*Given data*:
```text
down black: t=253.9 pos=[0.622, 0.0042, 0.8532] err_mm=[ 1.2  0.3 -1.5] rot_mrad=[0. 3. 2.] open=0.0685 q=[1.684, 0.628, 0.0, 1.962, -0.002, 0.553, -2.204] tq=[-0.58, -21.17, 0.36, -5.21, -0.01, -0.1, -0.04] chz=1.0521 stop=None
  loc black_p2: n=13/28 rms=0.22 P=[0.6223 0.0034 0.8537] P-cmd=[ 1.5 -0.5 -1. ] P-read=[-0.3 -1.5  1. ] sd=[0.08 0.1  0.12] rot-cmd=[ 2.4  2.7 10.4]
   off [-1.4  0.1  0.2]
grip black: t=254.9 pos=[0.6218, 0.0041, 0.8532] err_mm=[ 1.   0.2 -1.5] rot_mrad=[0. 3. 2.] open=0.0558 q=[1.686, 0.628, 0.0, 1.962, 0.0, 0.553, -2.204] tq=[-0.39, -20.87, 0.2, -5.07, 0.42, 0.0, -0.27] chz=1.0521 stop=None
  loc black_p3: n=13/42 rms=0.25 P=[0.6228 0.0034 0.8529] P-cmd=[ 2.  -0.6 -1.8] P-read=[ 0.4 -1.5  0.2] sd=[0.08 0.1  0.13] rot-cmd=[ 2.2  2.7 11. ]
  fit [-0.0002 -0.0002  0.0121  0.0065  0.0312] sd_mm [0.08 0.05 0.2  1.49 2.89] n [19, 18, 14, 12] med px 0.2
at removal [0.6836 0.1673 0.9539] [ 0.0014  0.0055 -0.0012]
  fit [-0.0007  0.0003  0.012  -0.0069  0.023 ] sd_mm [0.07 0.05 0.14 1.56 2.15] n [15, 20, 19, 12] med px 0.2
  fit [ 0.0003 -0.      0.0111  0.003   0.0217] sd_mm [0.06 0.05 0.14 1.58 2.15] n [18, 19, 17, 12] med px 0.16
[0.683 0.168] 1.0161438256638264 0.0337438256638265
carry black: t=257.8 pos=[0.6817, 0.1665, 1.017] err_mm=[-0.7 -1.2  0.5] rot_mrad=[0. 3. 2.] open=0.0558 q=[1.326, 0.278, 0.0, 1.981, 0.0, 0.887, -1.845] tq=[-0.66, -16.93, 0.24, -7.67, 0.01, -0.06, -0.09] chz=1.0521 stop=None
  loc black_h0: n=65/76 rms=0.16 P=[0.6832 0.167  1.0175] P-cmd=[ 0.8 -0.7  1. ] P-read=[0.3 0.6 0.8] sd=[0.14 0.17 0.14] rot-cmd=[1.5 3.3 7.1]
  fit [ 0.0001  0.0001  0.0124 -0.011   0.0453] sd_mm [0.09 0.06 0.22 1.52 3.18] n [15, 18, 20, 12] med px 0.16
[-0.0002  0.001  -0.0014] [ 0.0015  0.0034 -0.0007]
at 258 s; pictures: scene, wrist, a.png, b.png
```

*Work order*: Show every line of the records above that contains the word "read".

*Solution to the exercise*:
  loc black_p2: n=13/28 rms=0.22 P=[0.6223 0.0034 0.8537] P-cmd=[ 1.5 -0.5 -1. ] P-read=[-0.3 -1.5  1. ] sd=[0.08 0.1  0.12] rot-cmd=[ 2.4  2.7 10.4]
  loc black_p3: n=13/42 rms=0.25 P=[0.6228 0.0034 0.8529] P-cmd=[ 2.  -0.6 -1.8] P-read=[ 0.4 -1.5  0.2] sd=[0.08 0.1  0.13] rot-cmd=[ 2.2  2.7 11. ]
  loc black_h0: n=65/76 rms=0.16 P=[0.6832 0.167  1.0175] P-cmd=[ 0.8 -0.7  1. ] P-read=[0.3 0.6 0.8] sd=[0.14 0.17 0.14] rot-cmd=[1.5 3.3 7.1]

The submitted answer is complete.